July 8, 2017: The images popped up unbidden on my Facebook page–did I want to re-share this photo album from five years ago today? My chest tightened. A prickly ball make its way up my throat, and lodged at the top of it.
I’d “forgotten” about the dozens of delightful meals we’d eaten on the back deck in the summer of 2012, the one before Mom went into what I came to call “ElderJail.” I hadn’t thought about the hundreds such meals–breakfasts, lunches and dinners–we’d enjoyed over the 40 years she’d lived in the big red brick house on the hill. But when FB reminded me, I was flooded with memories.
There’s something really important everyone should know about Alzheimer disease:
A diagnosis of dementia is no more a death sentence than life itself is.
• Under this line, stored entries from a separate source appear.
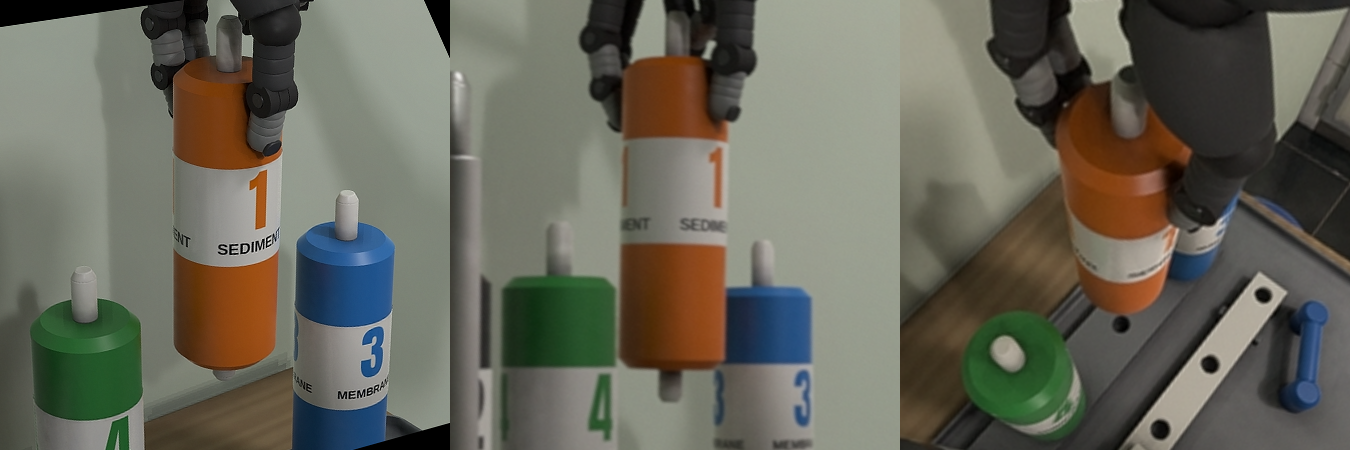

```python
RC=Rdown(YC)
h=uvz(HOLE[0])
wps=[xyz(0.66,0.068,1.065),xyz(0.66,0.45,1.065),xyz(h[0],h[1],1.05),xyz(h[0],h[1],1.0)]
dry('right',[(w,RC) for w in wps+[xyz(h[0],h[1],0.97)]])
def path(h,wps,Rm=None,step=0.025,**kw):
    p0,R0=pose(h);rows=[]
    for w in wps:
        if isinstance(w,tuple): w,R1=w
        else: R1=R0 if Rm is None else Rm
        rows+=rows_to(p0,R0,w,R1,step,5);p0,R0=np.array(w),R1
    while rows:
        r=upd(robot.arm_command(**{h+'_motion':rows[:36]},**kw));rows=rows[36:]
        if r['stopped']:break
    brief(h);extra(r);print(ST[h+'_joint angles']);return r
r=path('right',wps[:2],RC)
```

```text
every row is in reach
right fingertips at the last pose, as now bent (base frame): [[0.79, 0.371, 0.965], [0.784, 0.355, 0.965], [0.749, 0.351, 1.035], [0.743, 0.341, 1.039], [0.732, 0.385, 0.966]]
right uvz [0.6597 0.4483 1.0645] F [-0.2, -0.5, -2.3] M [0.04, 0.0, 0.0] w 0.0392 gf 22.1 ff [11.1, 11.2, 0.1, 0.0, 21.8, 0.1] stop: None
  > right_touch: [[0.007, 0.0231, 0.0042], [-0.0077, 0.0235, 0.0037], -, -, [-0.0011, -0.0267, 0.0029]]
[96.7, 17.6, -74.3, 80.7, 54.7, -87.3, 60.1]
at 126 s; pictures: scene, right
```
People who live with dementia have the capacity to experience joy, love, sadness, happiness, grief and wonder just like we all do for a very long time. And that capacity is enhanced when they are surrounded by people who care deeply for them, and who help them engage life in whatever way they can in the moment.
On July 8, 2012, when Mom was well into the mid “stages” of Alzheimer disease, we savoured a meal of fresh vegetables I grilled on the barbecue. The food was delicious. The late-afternoon sun cast long soft shadows across the edges of the field. Mom looked beautiful and happy.
I’m grateful for the time we had, despite the challenges we also endured, and I’m pleased to share these thoughts and images with you today.